My daughter Maddie and I on the roof of the Library of Congress in Washington, D.C.My daughter Maddie and I on the roof of the Library of Congress in Washington, D.C.

"Leap of faith" has all too much meaning to us, and those tough times presented an opportunity to go to Colorado. I was invited to help a fellow craftsman swamped with work, and a new adventure began. After a couple of years on the high plains and Rocky Mountain Front Range, a combination of wanderlust and middle-aged crazy grabbed us, and we decided to try Florida! The homes were fabulous, but it felt strange turning away weekly requests for work coming by email from Colorado, so my daughter Maddie, who had joined the team, and I headed back after a year and got back to work; the rest of the family followed. In seasons following, Wendy and our son-in-law Isaiah joined in, forming our new and improved team. Most recently, our youngest daughter Gabrielle stepped up after Maddie enlisted in the U.S. Marines.

We are now operating out of Centennial, Colo., and as great as we have it, our gypsy souls have us exploring the Carolinas as a new possibility. Each move has us researching areas, looking for leads, reaching out through emails to various contractors we find through NWFA resources and online maps, making calls to see what the local demand is, and finally securing a couple of opportunities. Somehow it just works out.

Perhaps it was growing up in a military family that gave me itchy feet. We do want to settle in a place that reminds us of Coeur d'Alene—but without the six months of winter. If you really love what you do, people want to hire you, so for us, we say: Why not make it an adventure?

It's hard for us to imagine a life of driving a rut in the same patch of interstate to a cubicle. I doubt I'll ever know that life.Through the windows of homes where Bella (our belt sander) and our family are at work, we've seen beautiful mountain vistas in the Rockies, palm-tree-bordered Florida beaches, silent snow-covered forests around frozen North Idaho lakes and inner city skylines from condos way above. From our nation's Capitol overlooking the Iwo Jima Memorial, the Hollywood Hills, to the vast Palouse of Washington State's waving wheatfields, we've been blessed to experience this great nation from behind our sanding equipment and meet people from the famous to simple folks like ourselves.

Do you want to know the craziest thing of all? Our family has never lived on our own wood floors. Maybe someday we'll put down stable roots—or maybe we were meant to enjoy all of America and her people as wanderers? No matter, as we're grateful to have the talent and the stubborn aggressiveness necessary for this truly underestimated trade that provides us with a real experience of America.

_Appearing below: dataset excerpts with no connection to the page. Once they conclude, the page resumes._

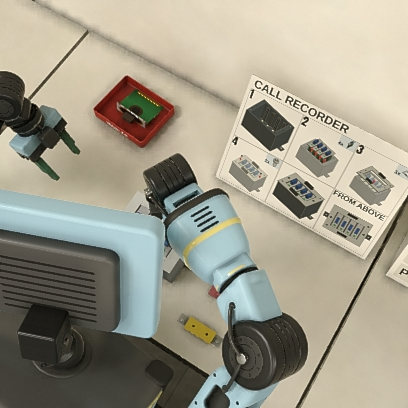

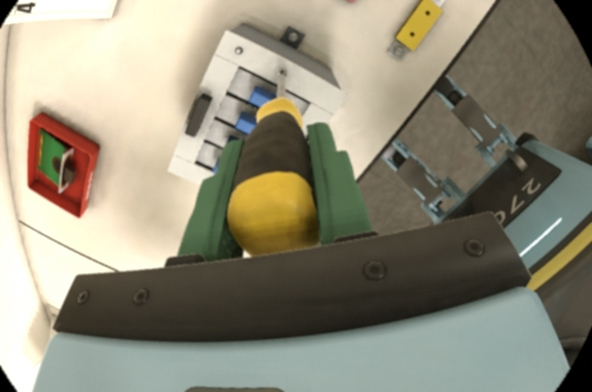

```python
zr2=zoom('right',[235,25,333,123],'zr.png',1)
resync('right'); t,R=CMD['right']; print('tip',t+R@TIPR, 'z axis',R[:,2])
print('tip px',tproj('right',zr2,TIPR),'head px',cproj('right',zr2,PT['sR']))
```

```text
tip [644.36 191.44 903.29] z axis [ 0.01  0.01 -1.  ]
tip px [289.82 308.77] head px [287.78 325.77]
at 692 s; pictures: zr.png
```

Even through the latest challenge of the pandemic, somehow we keep rolling. I've learned that this trade can give you everything. It will allow you to be a great success and will also allow you to just barely get by. But if you're willing to let it, best of all, it will not allow you to leave this life without tremendous memories and the pride of knowing that we leave our mark and bring real value to the homes throughout this land.

All the best to you out there making wood floors beautiful. If you're a razor sharp businessman, or just a good ol' boy like me, I sure hope you all have some mighty good memories of all the great places this trade has brought you.